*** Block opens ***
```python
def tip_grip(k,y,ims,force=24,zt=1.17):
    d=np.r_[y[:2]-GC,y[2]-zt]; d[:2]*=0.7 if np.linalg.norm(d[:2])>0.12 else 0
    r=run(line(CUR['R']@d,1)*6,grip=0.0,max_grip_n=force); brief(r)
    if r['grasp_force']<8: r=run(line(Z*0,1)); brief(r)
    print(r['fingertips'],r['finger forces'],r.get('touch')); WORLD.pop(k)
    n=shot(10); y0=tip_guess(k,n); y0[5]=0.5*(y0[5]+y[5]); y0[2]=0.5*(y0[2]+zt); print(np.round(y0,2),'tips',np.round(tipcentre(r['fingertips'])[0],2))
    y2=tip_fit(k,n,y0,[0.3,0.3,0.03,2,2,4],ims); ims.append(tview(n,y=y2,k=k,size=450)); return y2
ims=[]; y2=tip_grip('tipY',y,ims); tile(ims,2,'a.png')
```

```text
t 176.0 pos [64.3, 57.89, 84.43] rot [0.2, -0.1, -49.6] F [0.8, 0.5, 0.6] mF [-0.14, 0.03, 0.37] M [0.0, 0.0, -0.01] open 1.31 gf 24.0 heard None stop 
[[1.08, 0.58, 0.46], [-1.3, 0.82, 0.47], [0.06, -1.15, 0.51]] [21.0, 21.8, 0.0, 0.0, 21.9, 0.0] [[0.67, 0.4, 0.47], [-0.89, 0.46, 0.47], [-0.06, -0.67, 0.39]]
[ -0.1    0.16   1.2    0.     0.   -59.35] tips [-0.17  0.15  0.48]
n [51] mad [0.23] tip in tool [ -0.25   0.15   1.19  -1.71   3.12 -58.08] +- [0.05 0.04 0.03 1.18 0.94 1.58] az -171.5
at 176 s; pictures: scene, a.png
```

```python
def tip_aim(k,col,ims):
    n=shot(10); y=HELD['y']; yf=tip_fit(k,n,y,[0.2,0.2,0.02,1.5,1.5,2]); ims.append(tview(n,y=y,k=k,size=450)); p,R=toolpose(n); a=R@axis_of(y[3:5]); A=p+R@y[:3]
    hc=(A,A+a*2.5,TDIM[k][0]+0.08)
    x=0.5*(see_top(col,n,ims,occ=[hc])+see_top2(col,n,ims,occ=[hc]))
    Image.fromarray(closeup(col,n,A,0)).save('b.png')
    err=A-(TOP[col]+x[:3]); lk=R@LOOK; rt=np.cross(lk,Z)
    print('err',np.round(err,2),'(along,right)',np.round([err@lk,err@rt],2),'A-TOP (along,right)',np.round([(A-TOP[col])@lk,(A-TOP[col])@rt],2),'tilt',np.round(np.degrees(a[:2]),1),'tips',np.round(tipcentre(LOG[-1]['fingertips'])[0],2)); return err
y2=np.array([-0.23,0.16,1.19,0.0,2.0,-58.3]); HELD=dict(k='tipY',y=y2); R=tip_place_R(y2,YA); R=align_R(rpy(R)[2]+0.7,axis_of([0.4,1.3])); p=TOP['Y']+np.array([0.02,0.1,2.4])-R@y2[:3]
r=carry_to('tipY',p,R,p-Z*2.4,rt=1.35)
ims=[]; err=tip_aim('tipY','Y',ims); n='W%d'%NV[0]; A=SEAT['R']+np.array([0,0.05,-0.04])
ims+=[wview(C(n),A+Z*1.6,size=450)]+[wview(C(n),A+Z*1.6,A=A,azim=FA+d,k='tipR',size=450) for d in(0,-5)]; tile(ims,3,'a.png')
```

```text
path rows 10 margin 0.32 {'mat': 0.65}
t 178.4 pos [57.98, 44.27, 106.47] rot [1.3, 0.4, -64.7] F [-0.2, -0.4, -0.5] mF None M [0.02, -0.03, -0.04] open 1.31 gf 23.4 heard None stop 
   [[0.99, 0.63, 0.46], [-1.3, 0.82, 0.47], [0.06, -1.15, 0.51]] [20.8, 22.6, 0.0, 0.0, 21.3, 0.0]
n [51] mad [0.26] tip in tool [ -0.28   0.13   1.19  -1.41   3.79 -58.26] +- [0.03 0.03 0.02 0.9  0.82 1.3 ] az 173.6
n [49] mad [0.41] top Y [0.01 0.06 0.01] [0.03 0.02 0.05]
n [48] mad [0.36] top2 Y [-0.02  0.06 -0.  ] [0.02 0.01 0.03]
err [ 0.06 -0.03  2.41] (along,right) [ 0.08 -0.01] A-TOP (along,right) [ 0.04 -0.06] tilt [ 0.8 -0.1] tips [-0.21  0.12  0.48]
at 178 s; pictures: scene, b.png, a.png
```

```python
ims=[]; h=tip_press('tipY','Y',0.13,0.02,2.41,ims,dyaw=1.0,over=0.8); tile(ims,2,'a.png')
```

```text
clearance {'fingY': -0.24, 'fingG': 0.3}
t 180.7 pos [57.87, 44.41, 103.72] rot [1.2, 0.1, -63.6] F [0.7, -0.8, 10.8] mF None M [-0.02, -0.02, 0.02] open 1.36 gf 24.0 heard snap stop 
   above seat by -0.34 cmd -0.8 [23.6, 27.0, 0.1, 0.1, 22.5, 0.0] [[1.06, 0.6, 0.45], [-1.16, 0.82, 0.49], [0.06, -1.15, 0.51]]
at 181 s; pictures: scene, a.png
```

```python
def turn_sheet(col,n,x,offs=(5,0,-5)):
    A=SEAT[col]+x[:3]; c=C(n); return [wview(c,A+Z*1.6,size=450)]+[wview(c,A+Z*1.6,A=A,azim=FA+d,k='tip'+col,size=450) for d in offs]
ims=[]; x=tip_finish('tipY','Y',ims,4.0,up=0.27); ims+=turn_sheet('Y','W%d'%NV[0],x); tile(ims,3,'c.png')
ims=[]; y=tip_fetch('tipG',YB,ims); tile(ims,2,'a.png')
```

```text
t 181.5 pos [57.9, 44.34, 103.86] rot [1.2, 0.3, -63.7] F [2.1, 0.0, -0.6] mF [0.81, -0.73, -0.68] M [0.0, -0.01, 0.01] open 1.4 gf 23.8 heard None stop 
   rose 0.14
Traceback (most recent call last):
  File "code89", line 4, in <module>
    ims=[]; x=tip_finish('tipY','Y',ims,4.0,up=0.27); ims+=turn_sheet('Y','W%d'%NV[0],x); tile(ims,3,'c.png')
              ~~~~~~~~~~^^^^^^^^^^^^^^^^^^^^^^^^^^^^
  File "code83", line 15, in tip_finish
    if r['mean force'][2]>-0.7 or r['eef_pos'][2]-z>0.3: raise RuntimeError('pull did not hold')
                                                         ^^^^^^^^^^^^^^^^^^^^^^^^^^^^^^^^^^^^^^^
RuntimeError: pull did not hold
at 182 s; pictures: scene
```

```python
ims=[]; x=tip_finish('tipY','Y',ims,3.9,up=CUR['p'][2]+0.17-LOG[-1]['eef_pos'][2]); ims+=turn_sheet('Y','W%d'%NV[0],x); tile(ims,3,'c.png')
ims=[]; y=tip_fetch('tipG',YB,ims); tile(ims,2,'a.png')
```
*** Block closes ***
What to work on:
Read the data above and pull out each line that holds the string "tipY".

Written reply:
ims=[]; y2=tip_grip('tipY',y,ims); tile(ims,2,'a.png')
y2=np.array([-0.23,0.16,1.19,0.0,2.0,-58.3]); HELD=dict(k='tipY',y=y2); R=tip_place_R(y2,YA); R=align_R(rpy(R)[2]+0.7,axis_of([0.4,1.3])); p=TOP['Y']+np.array([0.02,0.1,2.4])-R@y2[:3]
r=carry_to('tipY',p,R,p-Z*2.4,rt=1.35)
ims=[]; err=tip_aim('tipY','Y',ims); n='W%d'%NV[0]; A=SEAT['R']+np.array([0,0.05,-0.04])
ims=[]; h=tip_press('tipY','Y',0.13,0.02,2.41,ims,dyaw=1.0,over=0.8); tile(ims,2,'a.png')
ims=[]; x=tip_finish('tipY','Y',ims,4.0,up=0.27); ims+=turn_sheet('Y','W%d'%NV[0],x); tile(ims,3,'c.png')
    ims=[]; x=tip_finish('tipY','Y',ims,4.0,up=0.27); ims+=turn_sheet('Y','W%d'%NV[0],x); tile(ims,3,'c.png')
ims=[]; x=tip_finish('tipY','Y',ims,3.9,up=CUR['p'][2]+0.17-LOG[-1]['eef_pos'][2]); ims+=turn_sheet('Y','W%d'%NV[0],x); tile(ims,3,'c.png')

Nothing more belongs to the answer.